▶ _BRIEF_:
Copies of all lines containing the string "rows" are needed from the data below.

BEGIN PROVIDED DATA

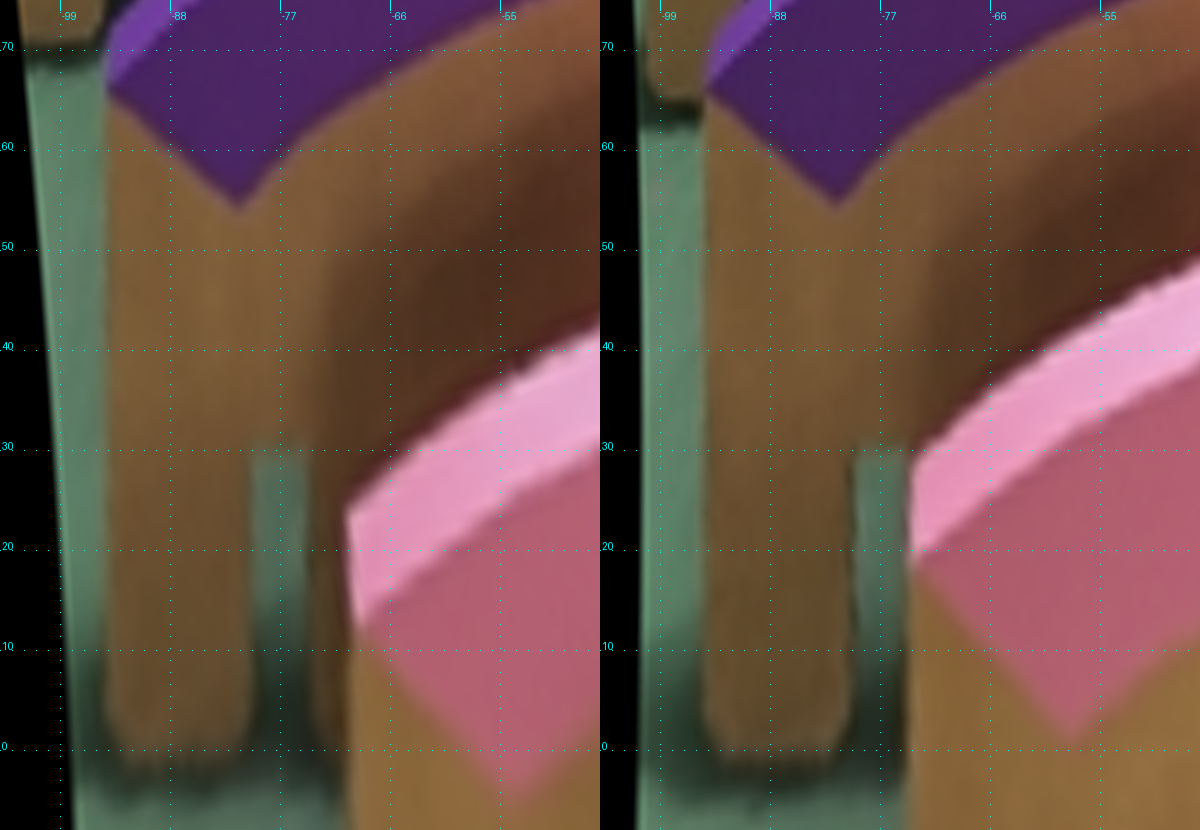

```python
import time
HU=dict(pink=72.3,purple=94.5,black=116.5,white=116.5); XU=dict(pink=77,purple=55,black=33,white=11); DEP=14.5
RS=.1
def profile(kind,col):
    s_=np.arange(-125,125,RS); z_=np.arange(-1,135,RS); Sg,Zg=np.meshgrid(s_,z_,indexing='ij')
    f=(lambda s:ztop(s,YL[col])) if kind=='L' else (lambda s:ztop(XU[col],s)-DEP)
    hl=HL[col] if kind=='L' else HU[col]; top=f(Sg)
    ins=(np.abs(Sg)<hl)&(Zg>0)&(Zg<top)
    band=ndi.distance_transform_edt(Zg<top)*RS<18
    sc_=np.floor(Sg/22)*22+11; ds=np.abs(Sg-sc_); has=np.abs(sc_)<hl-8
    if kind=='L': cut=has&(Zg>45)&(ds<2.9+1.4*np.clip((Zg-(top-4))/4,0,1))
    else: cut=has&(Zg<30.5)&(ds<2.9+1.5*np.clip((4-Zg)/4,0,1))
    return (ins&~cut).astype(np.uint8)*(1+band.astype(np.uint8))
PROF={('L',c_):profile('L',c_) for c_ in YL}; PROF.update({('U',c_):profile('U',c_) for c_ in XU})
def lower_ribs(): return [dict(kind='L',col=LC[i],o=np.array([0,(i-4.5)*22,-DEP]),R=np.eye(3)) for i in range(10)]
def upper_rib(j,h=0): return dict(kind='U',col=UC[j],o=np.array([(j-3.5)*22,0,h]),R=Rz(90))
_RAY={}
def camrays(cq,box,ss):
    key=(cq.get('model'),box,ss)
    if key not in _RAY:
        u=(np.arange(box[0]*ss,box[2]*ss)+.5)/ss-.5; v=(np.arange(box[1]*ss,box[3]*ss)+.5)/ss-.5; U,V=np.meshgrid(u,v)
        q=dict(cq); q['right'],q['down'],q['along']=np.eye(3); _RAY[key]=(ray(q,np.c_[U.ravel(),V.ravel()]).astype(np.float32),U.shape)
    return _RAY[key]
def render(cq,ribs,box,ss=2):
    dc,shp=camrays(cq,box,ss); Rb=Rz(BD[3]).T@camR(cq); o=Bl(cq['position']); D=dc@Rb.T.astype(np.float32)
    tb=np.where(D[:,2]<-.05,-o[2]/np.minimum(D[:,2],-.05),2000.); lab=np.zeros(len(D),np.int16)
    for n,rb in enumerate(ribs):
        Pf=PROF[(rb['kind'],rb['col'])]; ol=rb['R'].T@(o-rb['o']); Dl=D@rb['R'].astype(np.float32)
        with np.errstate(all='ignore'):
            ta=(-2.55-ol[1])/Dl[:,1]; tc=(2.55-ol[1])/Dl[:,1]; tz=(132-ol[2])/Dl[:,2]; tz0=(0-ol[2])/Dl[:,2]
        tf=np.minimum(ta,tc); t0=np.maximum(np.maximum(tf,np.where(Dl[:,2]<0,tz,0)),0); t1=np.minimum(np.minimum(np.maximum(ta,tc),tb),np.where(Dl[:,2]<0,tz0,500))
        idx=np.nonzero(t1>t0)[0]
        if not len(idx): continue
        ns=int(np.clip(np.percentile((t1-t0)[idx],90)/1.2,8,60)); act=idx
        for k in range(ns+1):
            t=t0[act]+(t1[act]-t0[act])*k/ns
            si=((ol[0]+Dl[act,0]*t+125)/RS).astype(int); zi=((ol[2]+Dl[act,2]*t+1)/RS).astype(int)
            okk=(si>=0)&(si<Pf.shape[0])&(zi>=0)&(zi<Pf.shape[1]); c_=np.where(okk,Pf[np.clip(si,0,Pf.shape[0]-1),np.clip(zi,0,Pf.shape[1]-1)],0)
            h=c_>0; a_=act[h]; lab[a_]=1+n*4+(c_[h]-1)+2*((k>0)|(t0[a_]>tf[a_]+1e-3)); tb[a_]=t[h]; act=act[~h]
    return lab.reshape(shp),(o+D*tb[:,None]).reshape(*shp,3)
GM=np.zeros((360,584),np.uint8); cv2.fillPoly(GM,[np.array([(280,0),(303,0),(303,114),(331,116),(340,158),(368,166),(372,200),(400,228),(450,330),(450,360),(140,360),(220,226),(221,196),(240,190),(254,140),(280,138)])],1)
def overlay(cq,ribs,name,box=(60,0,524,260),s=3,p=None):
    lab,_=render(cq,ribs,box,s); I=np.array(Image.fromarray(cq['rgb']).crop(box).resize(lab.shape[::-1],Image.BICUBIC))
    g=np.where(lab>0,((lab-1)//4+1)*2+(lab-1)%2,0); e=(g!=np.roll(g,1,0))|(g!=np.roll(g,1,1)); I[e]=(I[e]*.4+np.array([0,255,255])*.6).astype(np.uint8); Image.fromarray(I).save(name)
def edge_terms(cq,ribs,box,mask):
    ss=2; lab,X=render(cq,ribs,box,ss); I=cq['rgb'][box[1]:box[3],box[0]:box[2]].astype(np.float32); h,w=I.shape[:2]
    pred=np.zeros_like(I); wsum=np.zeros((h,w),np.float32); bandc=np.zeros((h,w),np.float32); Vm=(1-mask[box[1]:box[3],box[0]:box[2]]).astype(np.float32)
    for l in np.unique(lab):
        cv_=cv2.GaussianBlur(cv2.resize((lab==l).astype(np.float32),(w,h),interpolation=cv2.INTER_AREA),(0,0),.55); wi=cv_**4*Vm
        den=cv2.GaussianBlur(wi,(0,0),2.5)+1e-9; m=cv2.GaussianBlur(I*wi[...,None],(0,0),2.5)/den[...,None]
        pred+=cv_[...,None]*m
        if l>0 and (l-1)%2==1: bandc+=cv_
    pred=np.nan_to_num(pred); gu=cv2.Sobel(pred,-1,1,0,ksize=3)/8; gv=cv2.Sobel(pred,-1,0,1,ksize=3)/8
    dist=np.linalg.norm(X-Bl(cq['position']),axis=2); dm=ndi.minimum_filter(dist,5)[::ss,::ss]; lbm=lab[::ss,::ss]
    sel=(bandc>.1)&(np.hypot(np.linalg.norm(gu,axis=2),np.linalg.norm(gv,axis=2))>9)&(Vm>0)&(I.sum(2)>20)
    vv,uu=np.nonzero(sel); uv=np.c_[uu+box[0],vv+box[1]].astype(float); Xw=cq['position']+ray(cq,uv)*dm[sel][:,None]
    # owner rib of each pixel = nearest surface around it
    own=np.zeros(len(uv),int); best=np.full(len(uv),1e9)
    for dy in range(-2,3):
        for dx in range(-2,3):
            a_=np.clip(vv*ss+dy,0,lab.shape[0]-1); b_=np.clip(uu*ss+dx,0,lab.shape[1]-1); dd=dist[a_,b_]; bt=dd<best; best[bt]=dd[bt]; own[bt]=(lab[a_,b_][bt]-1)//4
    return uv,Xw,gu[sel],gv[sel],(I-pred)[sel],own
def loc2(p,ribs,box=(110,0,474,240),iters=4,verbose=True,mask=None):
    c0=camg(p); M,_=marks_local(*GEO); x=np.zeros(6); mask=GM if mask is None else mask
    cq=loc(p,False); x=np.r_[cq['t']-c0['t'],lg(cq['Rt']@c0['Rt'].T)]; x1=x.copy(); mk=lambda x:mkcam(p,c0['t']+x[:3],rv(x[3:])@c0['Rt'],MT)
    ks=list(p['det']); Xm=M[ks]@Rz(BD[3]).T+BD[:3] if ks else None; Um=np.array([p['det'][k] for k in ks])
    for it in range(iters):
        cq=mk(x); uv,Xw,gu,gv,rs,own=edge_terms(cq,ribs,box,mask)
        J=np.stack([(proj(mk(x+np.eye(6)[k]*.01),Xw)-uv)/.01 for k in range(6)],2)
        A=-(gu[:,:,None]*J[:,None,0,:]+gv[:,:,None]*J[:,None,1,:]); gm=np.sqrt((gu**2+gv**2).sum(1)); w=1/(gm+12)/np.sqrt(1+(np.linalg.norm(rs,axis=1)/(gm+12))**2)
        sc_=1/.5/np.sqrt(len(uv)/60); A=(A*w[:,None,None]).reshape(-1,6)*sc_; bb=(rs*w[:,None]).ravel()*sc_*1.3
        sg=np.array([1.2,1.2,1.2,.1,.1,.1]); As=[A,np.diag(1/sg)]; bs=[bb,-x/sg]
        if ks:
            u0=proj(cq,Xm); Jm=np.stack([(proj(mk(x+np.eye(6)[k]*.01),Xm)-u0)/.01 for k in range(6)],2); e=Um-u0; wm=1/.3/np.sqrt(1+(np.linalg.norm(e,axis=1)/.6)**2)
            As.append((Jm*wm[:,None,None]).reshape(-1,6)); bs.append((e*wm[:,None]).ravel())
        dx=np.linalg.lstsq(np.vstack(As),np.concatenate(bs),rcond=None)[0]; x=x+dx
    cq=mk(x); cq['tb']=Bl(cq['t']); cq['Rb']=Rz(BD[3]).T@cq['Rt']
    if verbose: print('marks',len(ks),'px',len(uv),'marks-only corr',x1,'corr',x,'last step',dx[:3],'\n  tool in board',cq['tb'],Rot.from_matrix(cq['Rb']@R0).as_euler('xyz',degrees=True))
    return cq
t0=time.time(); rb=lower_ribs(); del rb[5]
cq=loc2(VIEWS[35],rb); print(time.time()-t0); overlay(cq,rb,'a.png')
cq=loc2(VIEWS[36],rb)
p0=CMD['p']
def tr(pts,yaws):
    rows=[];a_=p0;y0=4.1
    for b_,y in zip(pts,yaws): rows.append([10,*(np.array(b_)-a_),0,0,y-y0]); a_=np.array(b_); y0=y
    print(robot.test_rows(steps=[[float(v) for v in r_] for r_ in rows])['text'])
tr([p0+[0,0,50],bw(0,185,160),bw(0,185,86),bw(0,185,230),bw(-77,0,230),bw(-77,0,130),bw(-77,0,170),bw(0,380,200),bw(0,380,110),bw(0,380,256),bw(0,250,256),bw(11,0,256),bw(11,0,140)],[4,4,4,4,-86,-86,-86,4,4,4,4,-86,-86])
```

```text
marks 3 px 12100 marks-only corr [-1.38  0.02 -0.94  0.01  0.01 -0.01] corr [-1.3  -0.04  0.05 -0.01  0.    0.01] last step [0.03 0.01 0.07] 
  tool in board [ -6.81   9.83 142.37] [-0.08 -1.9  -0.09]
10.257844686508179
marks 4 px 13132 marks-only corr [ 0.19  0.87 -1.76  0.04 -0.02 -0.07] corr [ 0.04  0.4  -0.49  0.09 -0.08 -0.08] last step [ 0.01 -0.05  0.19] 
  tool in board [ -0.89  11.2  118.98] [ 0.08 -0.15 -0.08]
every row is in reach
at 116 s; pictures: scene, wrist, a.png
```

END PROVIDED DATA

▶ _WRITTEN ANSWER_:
    rows=[];a_=p0;y0=4.1
    for b_,y in zip(pts,yaws): rows.append([10,*(np.array(b_)-a_),0,0,y-y0]); a_=np.array(b_); y0=y
    print(robot.test_rows(steps=[[float(v) for v in r_] for r_ in rows])['text'])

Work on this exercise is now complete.